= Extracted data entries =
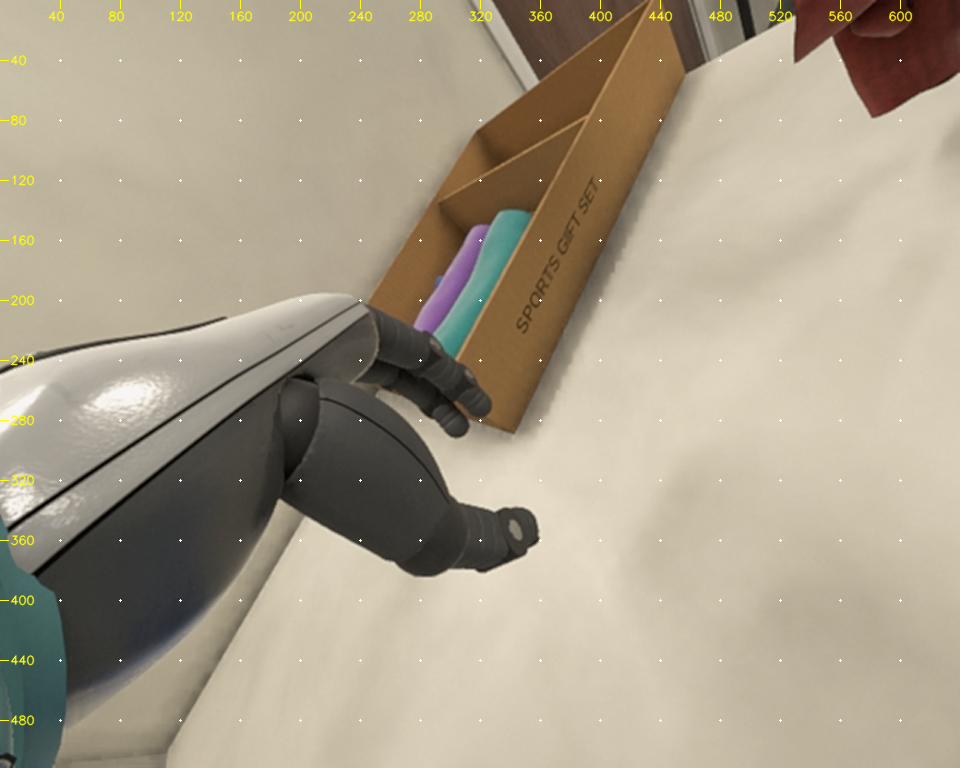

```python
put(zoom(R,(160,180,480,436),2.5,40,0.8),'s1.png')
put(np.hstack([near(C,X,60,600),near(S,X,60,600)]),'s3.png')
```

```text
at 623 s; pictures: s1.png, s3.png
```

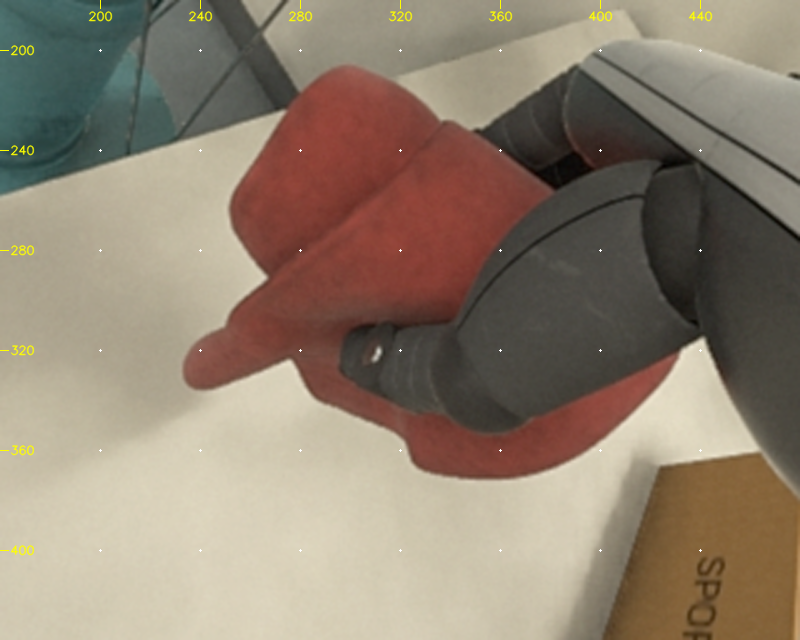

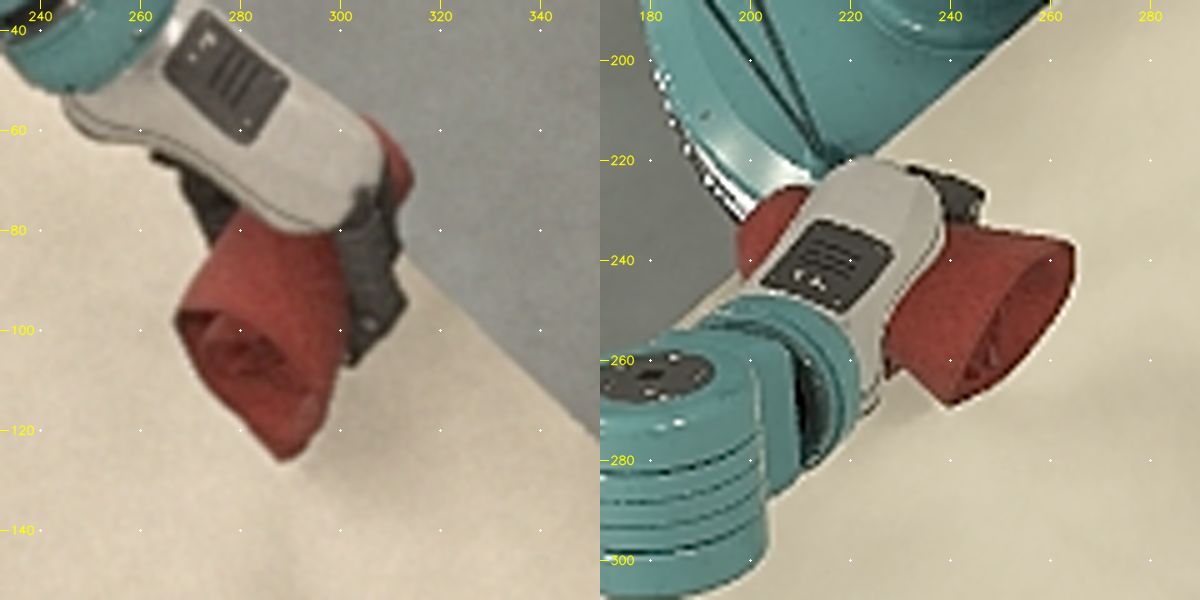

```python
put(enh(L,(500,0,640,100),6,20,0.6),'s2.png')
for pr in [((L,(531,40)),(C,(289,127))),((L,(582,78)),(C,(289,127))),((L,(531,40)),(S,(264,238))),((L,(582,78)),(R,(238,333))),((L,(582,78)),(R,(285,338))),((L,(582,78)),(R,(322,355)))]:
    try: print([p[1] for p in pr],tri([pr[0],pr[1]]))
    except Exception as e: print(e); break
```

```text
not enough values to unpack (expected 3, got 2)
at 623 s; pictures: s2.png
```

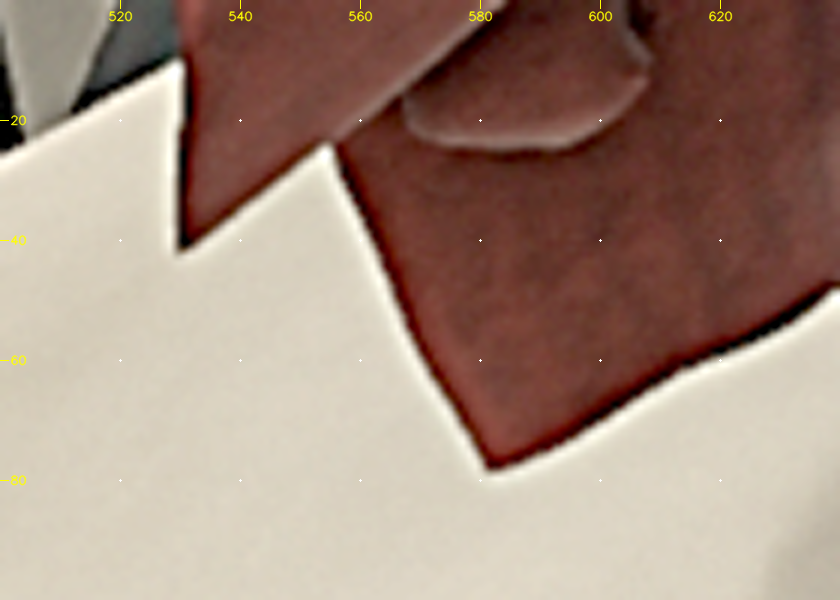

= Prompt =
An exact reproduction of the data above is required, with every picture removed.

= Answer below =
```python
put(zoom(R,(160,180,480,436),2.5,40,0.8),'s1.png')
put(np.hstack([near(C,X,60,600),near(S,X,60,600)]),'s3.png')
```

```text
at 623 s; pictures: s1.png, s3.png
```



```python
put(enh(L,(500,0,640,100),6,20,0.6),'s2.png')
for pr in [((L,(531,40)),(C,(289,127))),((L,(582,78)),(C,(289,127))),((L,(531,40)),(S,(264,238))),((L,(582,78)),(R,(238,333))),((L,(582,78)),(R,(285,338))),((L,(582,78)),(R,(322,355)))]:
    try: print([p[1] for p in pr],tri([pr[0],pr[1]]))
    except Exception as e: print(e); break
```

```text
not enough values to unpack (expected 3, got 2)
at 623 s; pictures: s2.png
```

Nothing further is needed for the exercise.